Funding a Greener Future: Friends Fiduciary’s Green Fund (part 1)

(This is the first post about Green Fund investing, providing an explanation of “green” investing, and how it fits with Quaker principles. A second post on the specifics of Friends Fiduciary’s Quaker Green Fund will be posted in part 2. The text in these posts comes from the most recent Friends Fiduciary newsletter. Re-published with permission.)

FUNDING A GREENER FUTURE

Quakers have always known the importance of putting our money where our values are. At Friends Fiduciary, investing according to Quaker principles involves not only avoiding those companies, products and services that are inconsistent with our principles, but also seeking opportunities to actively support companies and initiatives that reflect our values. We begin our investment process by focusing on companies that are beneficial to society and have better environmental, social and governance (ESG) profiles in their respective sectors. We are enthusiastic about a fairly new, small but growing security class that offers the opportunity to invest affirmatively in projects designed to mitigate climate change.

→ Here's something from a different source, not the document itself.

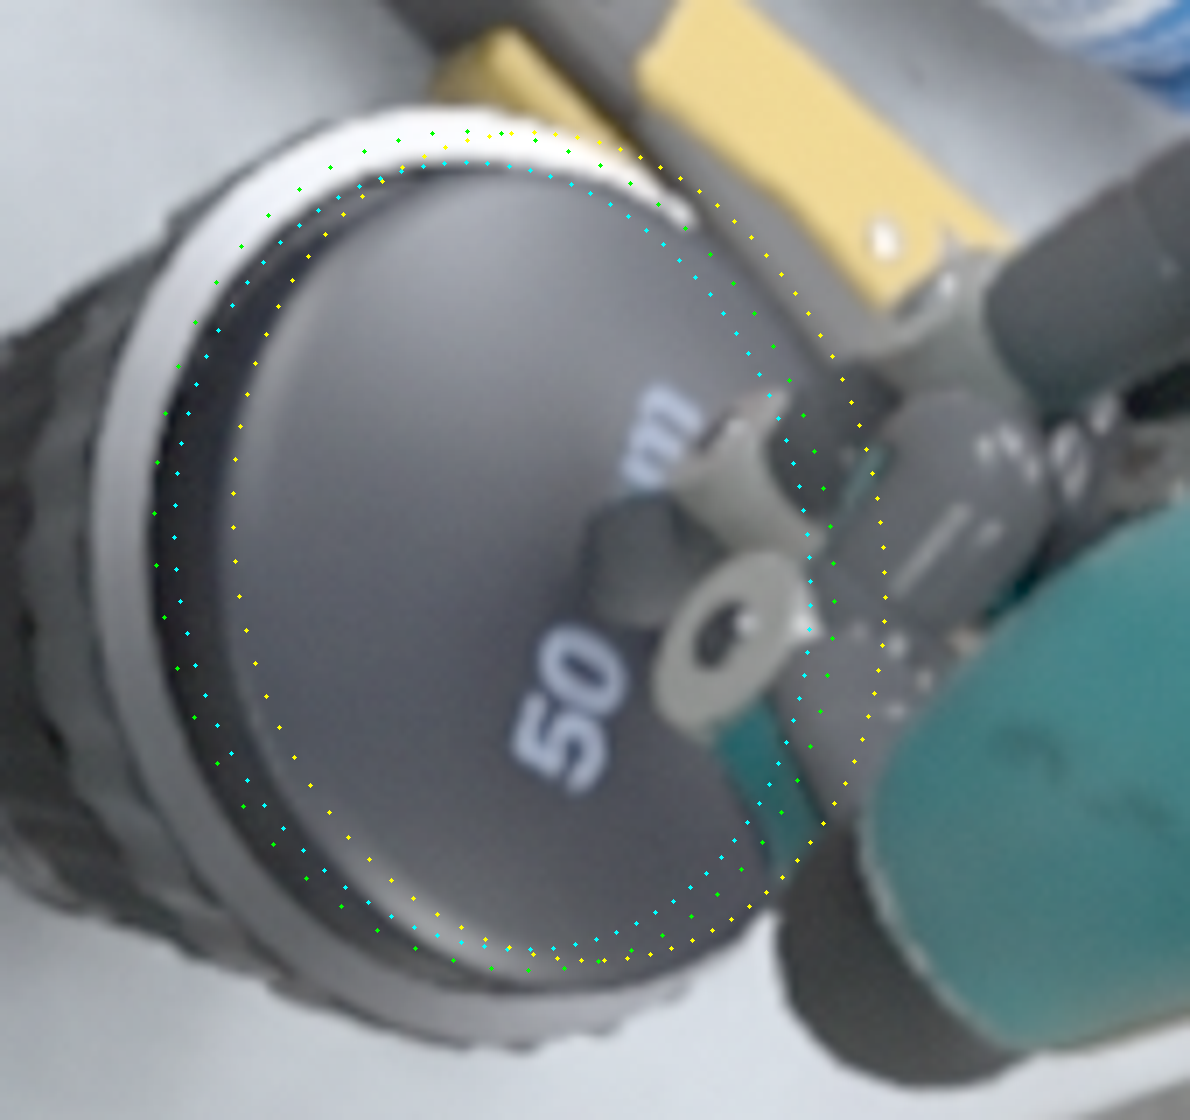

When it comes to directly funding initiatives that further our values, ‘green bonds’ are one of the most effective and efficient options available. We are expanding our holdings of these securities and are excited to put them to work for our constituents. Chosen carefully, green bonds not only support global climate-change goals, they also provide attractive returns and portfolio diversification benefits.

What are green bonds?

The phrase ‘green bonds’ is gaining currency among institutional investors, but is still loosely defined. Bonds are fixed-income securities: debt, or an IOU, issued by a company or government with a promise to repay the capital with a defined amount of interest. ‘Green,’ however, has myriad definitions according to a specific investor’s perspective. At Friends Fiduciary, we are focused on bonds that fund projects designed to provide climate change solutions.

Our interest in green bonds mirrors growing interest from the broader investor community. In early 2014, the investor-advocacy group Ceres, working with global investment banks, advanced a set of voluntary guidelines known as the Green Bond Principles. They were designed to increase transparency in the marketplace, and to support organizations that are interested in issuing green bonds. Also in 2014, Barclays MSCI, a well-regarded and broadly-followed provider of fixed income indices, began offering its Barclays MSCI Green Bond Index, further validating green bonds as a distinct investable asset class.

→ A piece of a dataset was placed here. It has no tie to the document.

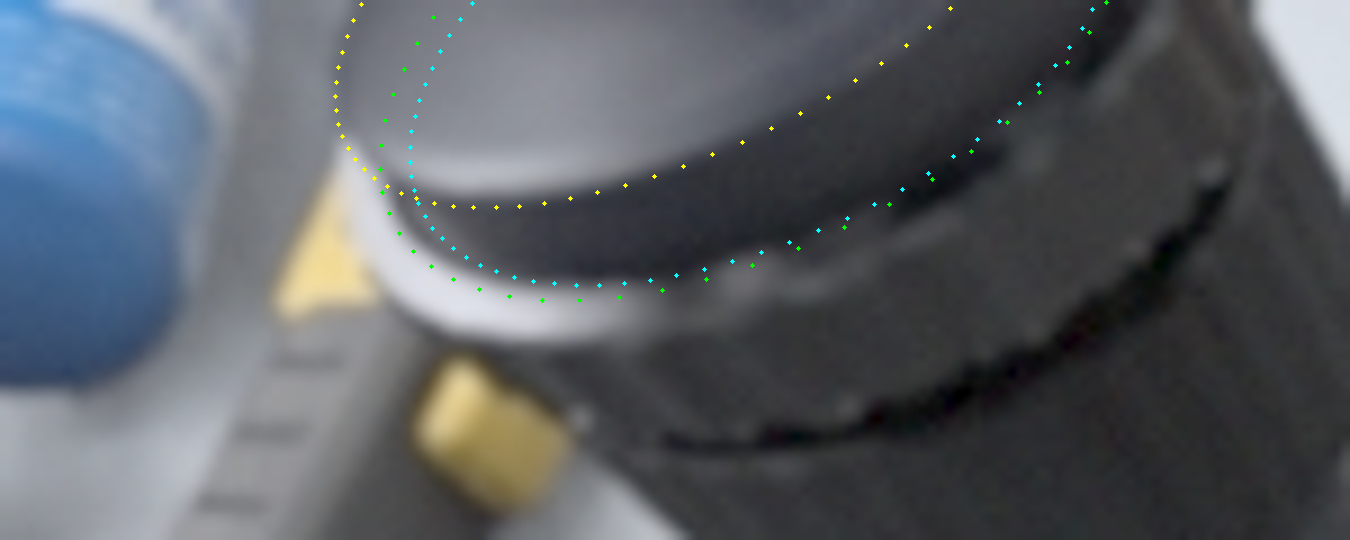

With initiatives like these and the interest of investors like Friends Fiduciary and our constituents, issuance of green bonds is increasing rapidly. The Climate Bonds Initiative estimates that organizations issued a total of $36 billion in green bonds in 2014, an increase of over 300% from $11 billion in 2013. They predict a similar pace of growth in 2015, estimating total global issuance of $100 billion this year. While that is a tiny percentage of the $80 trillion broad bond market, the size and growth of the market are encouraging public and private-sector participants to consider new issuances to fund green initiatives.

Why green bonds?

Despite the strong growth in green bond issuance, Ceres estimates that an additional $44 trillion of investment in clean energy will be necessary to limit global warming to a 2°C rise. While the temperature target is subject to some controversy, the core premise is not: the global community needs to commit dramatically more investment dollars to combating climate change. Green bonds are an excellent means to do so.

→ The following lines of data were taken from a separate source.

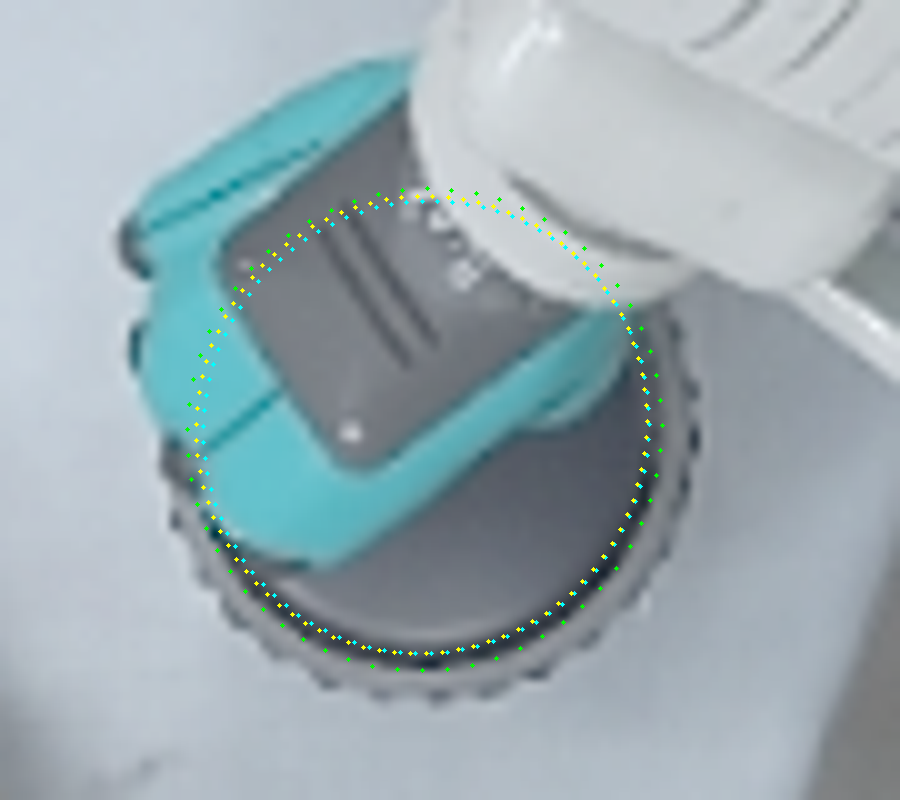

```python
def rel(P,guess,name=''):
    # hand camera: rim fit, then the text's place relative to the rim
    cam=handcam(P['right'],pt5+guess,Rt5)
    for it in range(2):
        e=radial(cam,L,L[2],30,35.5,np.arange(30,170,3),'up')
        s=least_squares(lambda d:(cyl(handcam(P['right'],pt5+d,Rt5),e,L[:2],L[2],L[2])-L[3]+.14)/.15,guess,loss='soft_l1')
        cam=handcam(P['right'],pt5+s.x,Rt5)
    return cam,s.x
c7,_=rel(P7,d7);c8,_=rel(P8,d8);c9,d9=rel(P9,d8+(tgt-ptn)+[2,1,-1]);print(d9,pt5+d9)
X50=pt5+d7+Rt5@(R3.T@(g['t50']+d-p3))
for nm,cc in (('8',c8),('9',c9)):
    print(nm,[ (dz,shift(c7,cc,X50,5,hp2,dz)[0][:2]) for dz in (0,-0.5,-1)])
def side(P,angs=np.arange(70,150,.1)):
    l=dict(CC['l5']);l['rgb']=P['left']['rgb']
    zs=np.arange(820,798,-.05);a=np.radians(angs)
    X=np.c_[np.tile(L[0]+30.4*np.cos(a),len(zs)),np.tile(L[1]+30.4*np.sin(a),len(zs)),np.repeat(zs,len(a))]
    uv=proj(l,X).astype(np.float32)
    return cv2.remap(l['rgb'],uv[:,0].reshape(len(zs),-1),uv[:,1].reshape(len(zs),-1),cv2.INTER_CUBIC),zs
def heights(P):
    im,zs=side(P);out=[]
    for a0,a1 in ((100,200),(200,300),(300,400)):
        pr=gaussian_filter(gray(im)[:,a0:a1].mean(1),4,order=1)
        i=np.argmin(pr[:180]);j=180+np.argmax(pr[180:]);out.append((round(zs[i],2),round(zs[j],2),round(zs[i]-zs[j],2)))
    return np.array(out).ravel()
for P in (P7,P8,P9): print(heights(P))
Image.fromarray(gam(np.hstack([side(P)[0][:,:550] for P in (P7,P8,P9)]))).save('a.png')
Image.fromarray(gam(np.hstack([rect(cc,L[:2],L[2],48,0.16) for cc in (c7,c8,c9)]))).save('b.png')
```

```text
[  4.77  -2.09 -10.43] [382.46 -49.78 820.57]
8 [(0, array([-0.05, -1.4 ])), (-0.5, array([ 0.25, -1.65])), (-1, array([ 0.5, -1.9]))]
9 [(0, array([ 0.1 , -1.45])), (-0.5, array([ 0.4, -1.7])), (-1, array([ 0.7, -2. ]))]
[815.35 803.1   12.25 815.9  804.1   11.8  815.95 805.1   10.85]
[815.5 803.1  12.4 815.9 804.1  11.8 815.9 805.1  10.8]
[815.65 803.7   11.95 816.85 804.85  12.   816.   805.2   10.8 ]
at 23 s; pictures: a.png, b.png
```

One reason is that bonds are easier to issue than stock. Many organizations that cannot issue stock, including cities and states, private companies and small start-ups, can issue debt offerings. The issuer needs to provide detailed financial information and appropriate reporting to investors, but does not bear as great an ongoing regulatory burden as it would with stock. Therefore, green bonds can be an efficient means of raising funds for climate-related projects for a wide variety of entities. As an example, one early green-bond initiative was a 2001 security offered by the city of San Francisco, raising $100 million to implement solar and wind-energy generation. Other cities and states, as well as global development banks, government agencies and corporations, have issued green bonds more recently, including the Commonwealth of Pennsylvania, the University of Akron, the World Bank, the African Development Bank, SolarCity and Unilever to name a few.

Green bonds enable investors to target their funding. While conventional fixed-income securities are often earmarked for “general corporate purposes” or other broadly-defined programs, green bonds have specific objectives in raising funds for environmentally beneficial projects, as in the San Francisco example above. While some projects are very general, at Friends Fiduciary we are seeking and purchasing bonds that generate funds specifically for climate-change mitigation.

Bonds as a class are a necessary part of a balanced portfolio, providing risk diversification and broad exposure to a range of corporate and government issuers. We often engage with stock issuers to advocate for the causes and values important to us and our constituents. We have fewer opportunities to do this with our fixed income investments, but with green bonds we have the opportunity to advocate directly, with dollars, for solutions to climate change challenges.